Let me just say that starting a day at Cheekwood Estate & Gardens is a rare treat and privilege. For about the last month, I have weaseled my way onto the exquisite grounds early in the morning, before crowds arrive, to glimpse progress of Cheekwood’s Storybook Houses exhibit, which opens to the public today.
For the last three weeks, The Wills Company and four other creative architectural teams have been constructing children’s playhouses, based on beloved stories, that will be on display throughout the summer.
The Wills Company playhouse is inspired by Charlotte’s Web, so there has been a life-sized pig sculpture on our conference room table all spring, and we’ve seen windmills, weather vanes and spider webs spinning in the office, as lead designer Ridley Wills and lead draftsman Mike Hoff masterminded a barn full of fun.
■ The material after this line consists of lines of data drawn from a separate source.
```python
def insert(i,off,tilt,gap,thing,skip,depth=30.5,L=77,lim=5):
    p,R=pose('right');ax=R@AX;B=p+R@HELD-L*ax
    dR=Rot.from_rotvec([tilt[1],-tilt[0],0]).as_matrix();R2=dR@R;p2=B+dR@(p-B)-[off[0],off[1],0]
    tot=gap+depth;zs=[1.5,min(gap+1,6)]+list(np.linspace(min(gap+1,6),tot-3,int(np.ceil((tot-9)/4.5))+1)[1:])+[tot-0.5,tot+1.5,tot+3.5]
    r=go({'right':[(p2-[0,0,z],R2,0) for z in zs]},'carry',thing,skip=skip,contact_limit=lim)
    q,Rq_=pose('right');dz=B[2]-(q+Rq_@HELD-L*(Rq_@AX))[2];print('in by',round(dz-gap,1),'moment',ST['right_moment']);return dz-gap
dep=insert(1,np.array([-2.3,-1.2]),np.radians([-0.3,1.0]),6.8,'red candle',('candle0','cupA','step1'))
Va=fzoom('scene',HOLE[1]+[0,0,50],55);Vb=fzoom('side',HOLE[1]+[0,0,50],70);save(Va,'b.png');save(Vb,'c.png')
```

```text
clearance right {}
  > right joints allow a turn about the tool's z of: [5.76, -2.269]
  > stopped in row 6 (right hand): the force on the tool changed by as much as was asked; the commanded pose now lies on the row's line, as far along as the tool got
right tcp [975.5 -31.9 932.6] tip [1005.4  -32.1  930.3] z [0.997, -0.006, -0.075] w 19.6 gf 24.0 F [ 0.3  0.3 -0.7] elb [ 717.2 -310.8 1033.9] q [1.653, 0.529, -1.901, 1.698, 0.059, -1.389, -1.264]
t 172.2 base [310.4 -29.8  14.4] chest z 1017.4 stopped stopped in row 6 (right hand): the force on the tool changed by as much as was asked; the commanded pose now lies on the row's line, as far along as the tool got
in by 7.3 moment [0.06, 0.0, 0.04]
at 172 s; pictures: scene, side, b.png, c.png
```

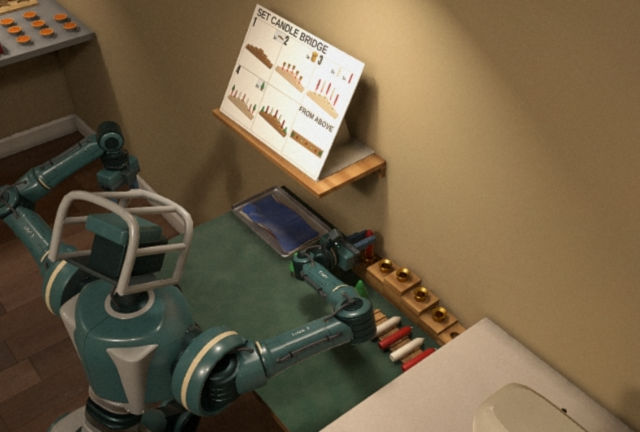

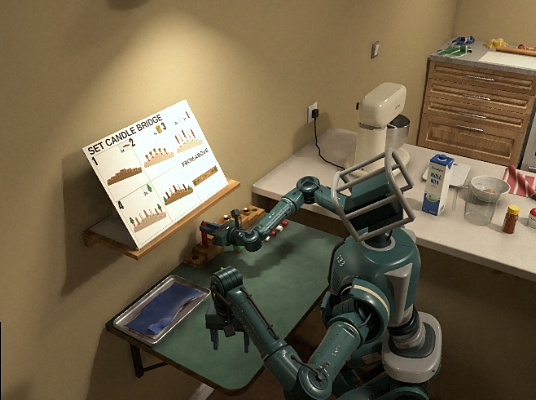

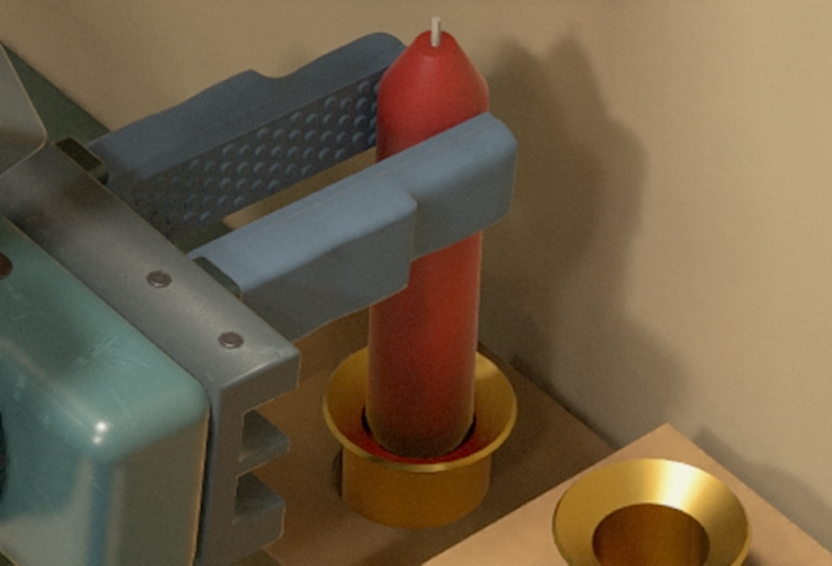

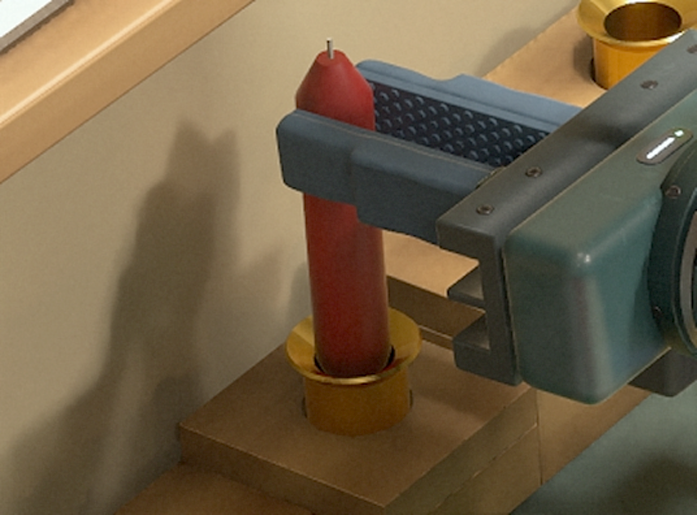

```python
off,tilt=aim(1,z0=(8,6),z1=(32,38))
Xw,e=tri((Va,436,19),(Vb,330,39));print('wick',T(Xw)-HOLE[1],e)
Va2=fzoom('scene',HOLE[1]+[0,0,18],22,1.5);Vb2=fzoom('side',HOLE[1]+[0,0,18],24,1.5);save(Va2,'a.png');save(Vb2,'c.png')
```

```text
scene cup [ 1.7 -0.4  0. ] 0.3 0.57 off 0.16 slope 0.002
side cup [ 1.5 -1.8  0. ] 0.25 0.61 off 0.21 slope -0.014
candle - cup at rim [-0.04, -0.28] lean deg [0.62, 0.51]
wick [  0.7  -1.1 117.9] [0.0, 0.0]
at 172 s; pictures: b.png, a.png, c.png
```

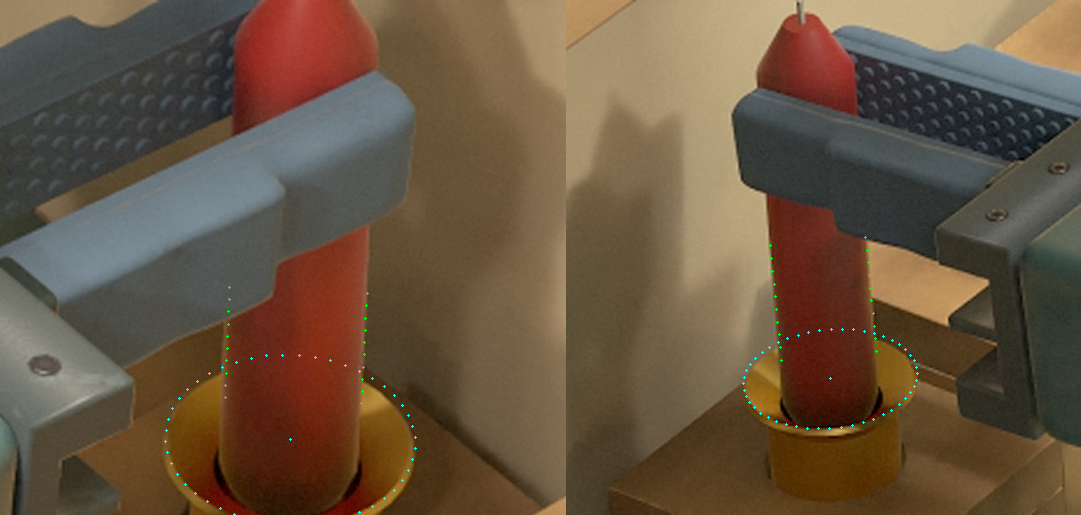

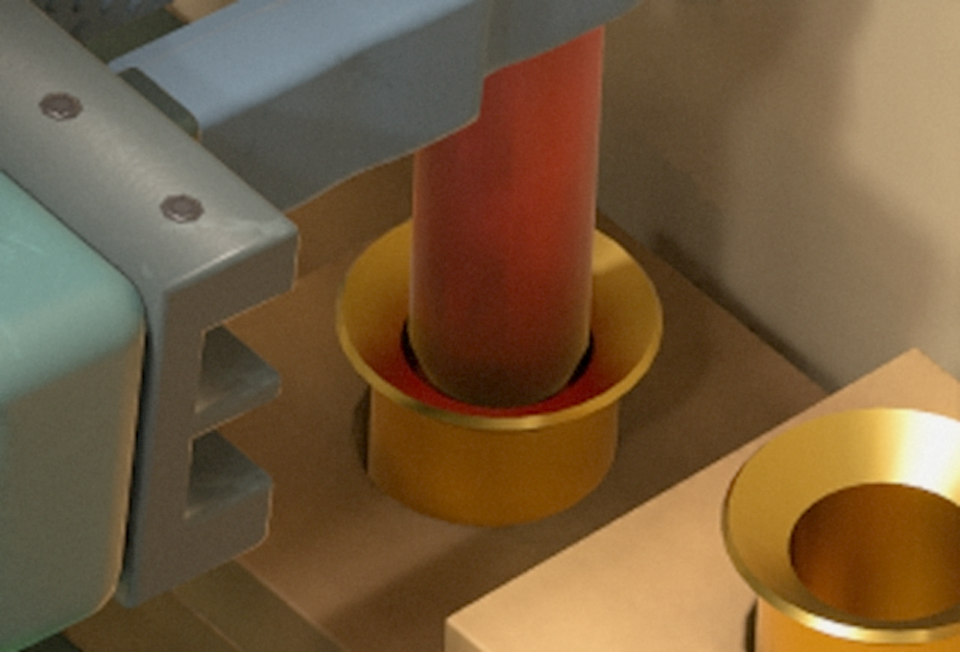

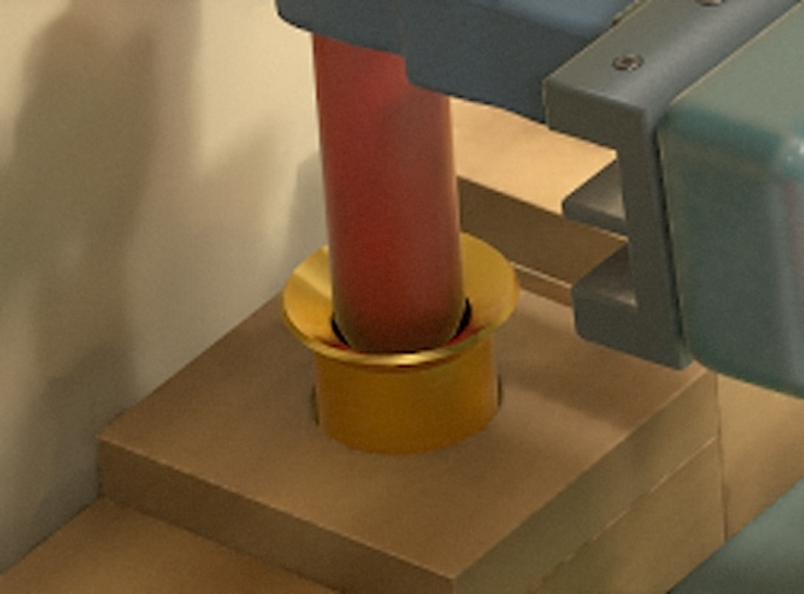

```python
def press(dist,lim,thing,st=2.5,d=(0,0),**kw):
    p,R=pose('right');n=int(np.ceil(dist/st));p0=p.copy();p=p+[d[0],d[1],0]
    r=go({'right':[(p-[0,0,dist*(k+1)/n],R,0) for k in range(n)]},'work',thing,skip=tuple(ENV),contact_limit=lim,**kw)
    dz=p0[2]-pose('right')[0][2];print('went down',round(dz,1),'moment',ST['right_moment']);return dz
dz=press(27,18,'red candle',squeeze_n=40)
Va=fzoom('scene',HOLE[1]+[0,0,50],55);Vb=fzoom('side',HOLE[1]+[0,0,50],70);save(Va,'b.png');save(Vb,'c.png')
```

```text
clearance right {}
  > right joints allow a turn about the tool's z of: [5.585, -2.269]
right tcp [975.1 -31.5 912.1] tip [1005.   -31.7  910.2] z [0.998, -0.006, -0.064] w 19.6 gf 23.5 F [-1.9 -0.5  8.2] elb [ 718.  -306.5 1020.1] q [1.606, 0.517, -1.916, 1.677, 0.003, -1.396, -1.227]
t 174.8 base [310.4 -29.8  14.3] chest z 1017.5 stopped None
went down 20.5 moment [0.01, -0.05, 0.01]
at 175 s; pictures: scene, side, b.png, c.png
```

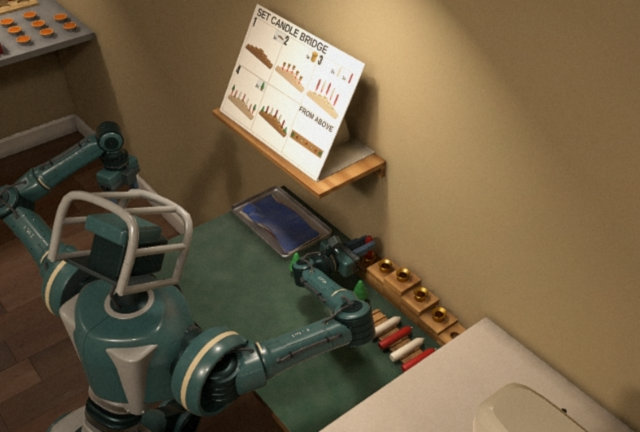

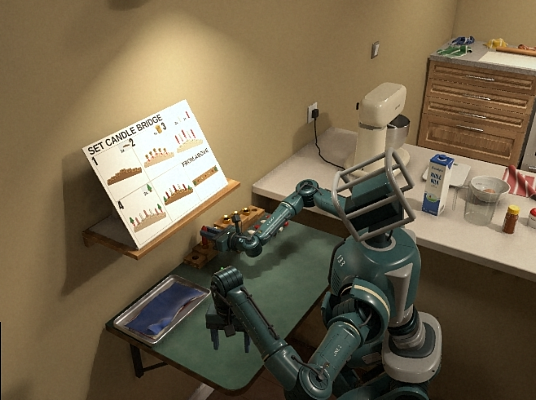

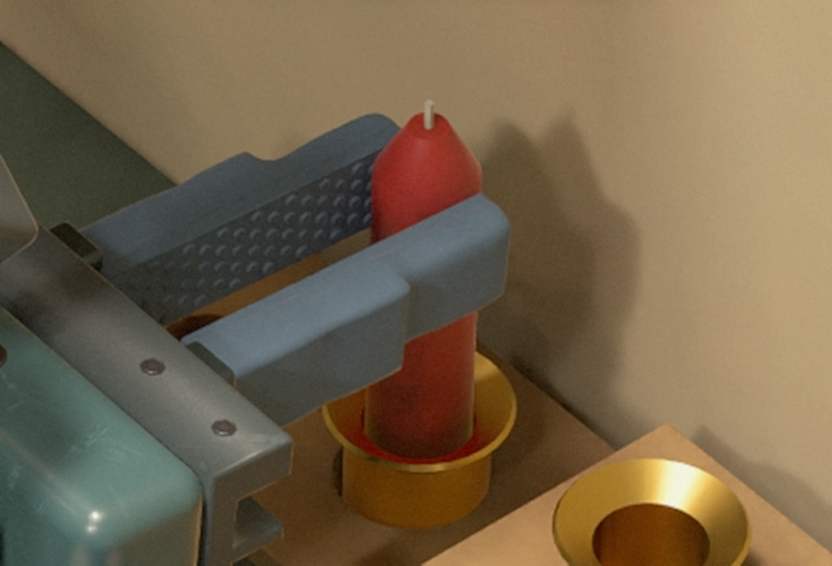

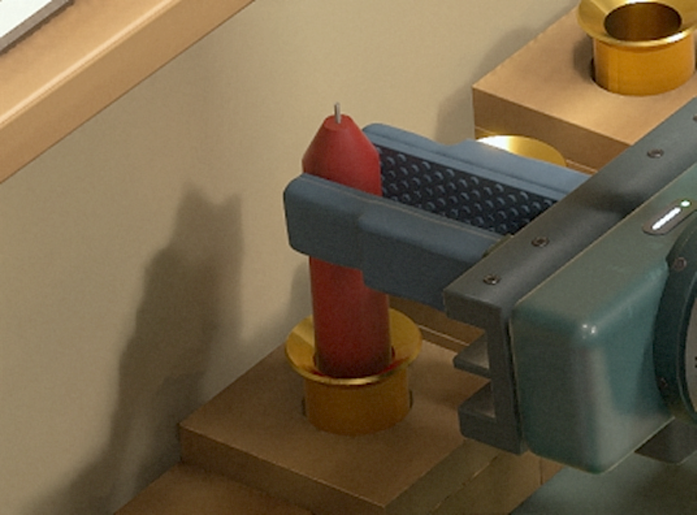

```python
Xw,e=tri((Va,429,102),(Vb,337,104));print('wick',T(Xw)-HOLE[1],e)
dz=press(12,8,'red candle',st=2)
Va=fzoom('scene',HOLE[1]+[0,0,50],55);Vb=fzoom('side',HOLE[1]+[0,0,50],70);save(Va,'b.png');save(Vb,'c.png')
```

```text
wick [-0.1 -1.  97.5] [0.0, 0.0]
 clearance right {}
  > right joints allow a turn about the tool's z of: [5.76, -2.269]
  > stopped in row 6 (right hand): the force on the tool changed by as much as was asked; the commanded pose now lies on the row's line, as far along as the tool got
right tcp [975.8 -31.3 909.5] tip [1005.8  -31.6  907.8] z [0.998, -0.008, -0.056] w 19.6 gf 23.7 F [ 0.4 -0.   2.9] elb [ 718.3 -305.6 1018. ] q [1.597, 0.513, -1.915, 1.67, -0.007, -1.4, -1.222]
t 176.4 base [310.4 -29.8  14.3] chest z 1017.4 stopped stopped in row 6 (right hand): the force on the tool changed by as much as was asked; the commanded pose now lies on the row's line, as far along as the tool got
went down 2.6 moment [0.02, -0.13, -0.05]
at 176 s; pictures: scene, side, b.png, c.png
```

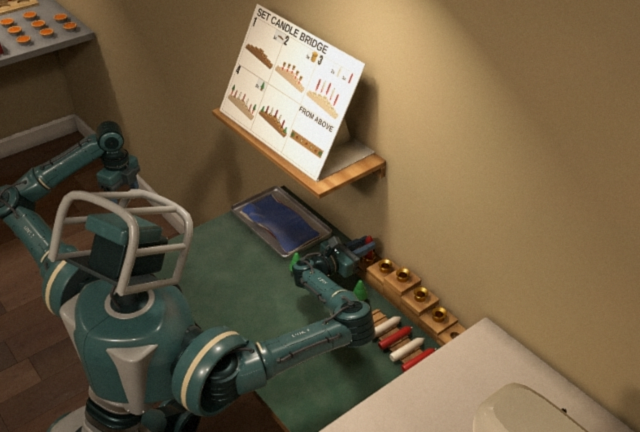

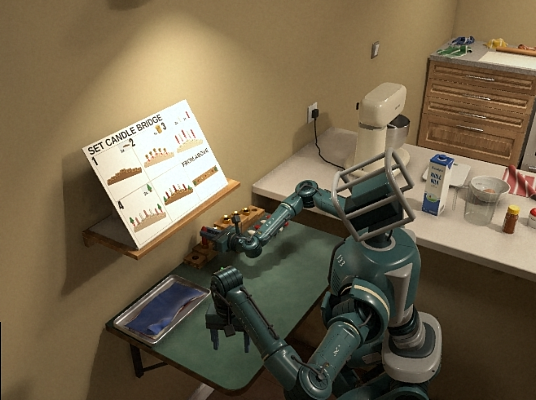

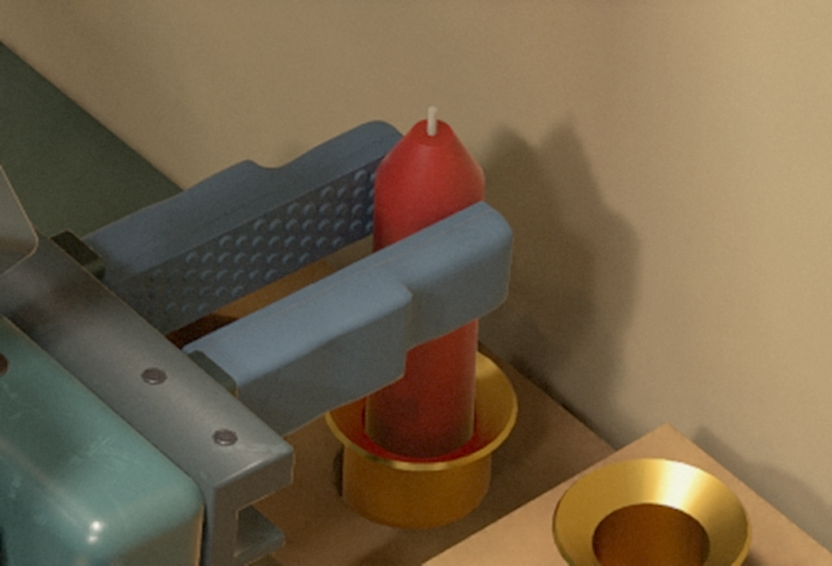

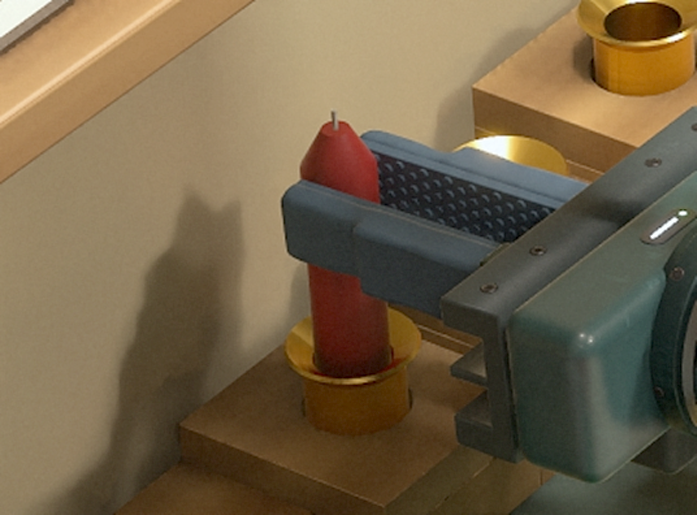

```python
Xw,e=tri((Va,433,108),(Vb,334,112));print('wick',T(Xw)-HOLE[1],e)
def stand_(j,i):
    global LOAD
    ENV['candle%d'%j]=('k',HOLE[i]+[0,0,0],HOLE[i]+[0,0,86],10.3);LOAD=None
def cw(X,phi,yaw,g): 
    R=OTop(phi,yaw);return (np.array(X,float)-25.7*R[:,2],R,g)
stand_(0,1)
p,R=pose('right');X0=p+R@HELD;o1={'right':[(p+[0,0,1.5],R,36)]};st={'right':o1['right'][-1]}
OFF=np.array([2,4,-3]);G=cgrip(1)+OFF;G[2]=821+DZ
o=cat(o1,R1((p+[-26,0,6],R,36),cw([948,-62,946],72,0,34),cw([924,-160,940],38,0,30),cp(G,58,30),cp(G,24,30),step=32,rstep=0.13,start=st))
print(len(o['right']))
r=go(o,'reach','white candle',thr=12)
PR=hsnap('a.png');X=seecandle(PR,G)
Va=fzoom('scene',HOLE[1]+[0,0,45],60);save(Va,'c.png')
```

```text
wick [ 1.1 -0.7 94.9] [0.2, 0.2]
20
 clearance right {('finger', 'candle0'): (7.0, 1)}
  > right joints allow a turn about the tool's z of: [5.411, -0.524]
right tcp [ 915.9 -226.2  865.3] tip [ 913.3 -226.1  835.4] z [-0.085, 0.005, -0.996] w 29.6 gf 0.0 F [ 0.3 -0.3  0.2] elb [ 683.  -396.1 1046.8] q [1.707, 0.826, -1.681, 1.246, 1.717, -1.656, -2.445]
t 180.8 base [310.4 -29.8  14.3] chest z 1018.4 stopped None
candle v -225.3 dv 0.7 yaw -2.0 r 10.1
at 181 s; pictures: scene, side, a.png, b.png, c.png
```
Wills Company carpenter Toby Tyler (pictured here as a cheerful brown cow) led a team of builders, including a volunteer corps from my alma mater, Tennessee College of Applied Technology, in constructing “a veritable smorgasbord” of kid-friendly farm-style activities. Not to give too much away, but Zuckerman’s barn on the lawn outside Botanic Hall has a swing, hayloft, selfie wall, climbing web, and a spiral slide down the silo.
The Wills Company’s Charlotte’s Web is just one of a library of whimsical and interactive Storybook Houses dotted throughout the Cheekwood landscape. Among other exhibits, Pfeffer Torode architects brought Mister McGregor’s garden to life next door to Zuckerman’s famous pig, and Tuck-Hinton is staging a Wild Rumpus down the hill. Wandering through Cheekwood’s 56 acres this summer will be like exploring a favorite bookshelf come to life.
And while I’m sad my early mornings on the tulip-topped hillside have come to an end now that construction is complete, I’m delighted I still get to start my workdays with these talented characters.
Cheekwood’s Storybook Houses exhibit is open Tuesday through Sunday, May 1 through September 1.